Photographed in 2006 alongside the sturdy,
relatively short-legged Aotea Moa Statue, designed and sculpted (in concrete?) by
Robin Coleman of Marton, and standing outside the Aotea New Zealand Souvenir
Store on Queen Street in the centre of Auckland, on North Island, New Zealand –
might it have been inspired by a Pachyornis species? (© Dr Karl Shuker)
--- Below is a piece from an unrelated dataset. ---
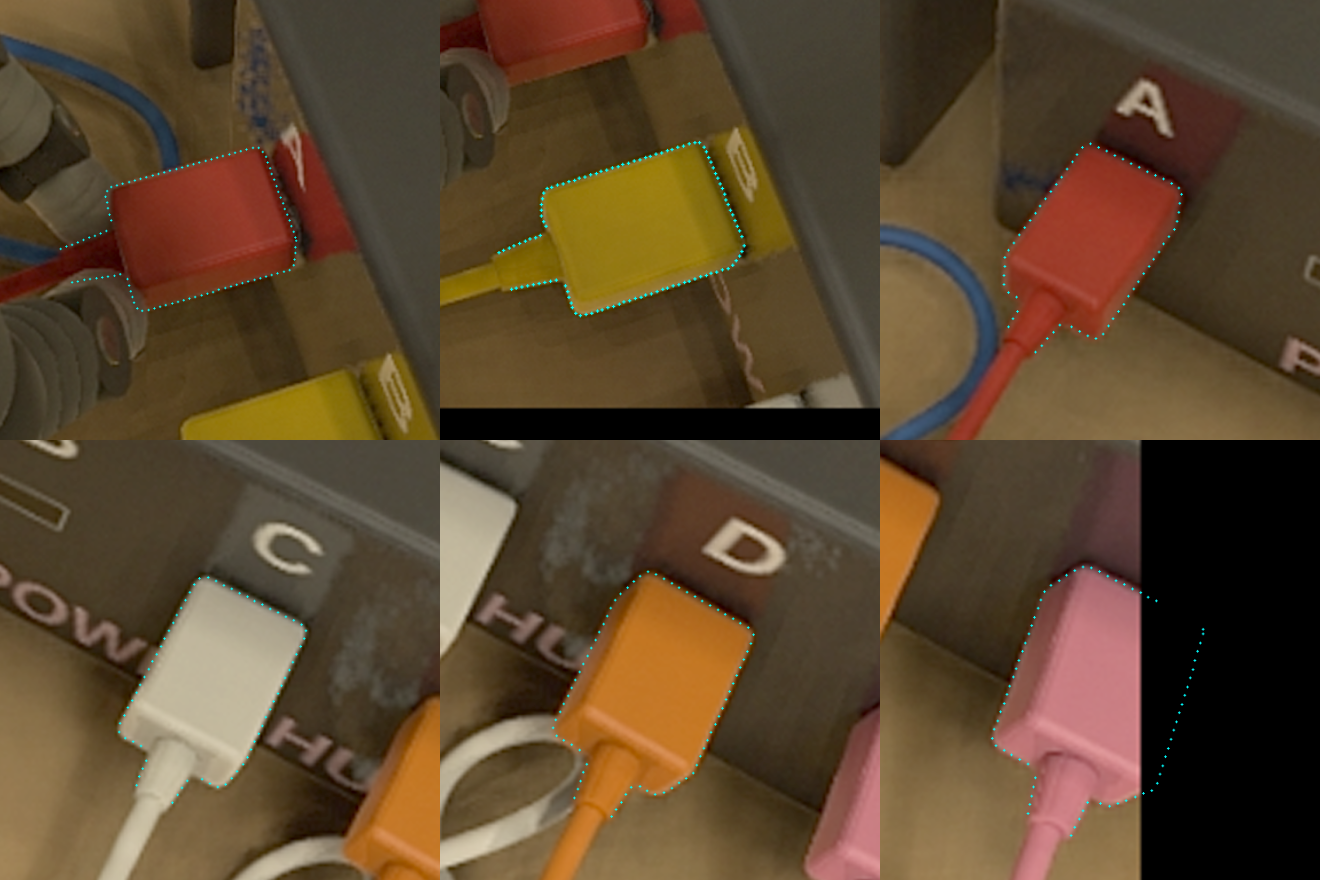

It is well established that the extinct moas constituted a group
of ratites exclusive to New Zealand - which is why
the little-known tale of Australia's unique Queensland moa is worth
retelling. So here it is.
In 1884, this zoogeographical heretic was christened Dinornis
queenslandiae by English-born zoologist Charles W. De Vis (at that time the
director of the Queensland Museum), in a Proceedings
of the Royal Society of Queensland paper. He based
its species on a fossilised, incomplete left femur, spotted by him in a
collection of bones from King's Creek, on Queensland's Darling Downs,
that had been presented to the museum by a Mr J. Daniels of Pilton. Naturally,
the specimen attracted great interest among ornithologists, as it extended the
moas' distribution very considerably. No longer were they a novelty of New Zealand - always
assuming, of course, that it really was a moa.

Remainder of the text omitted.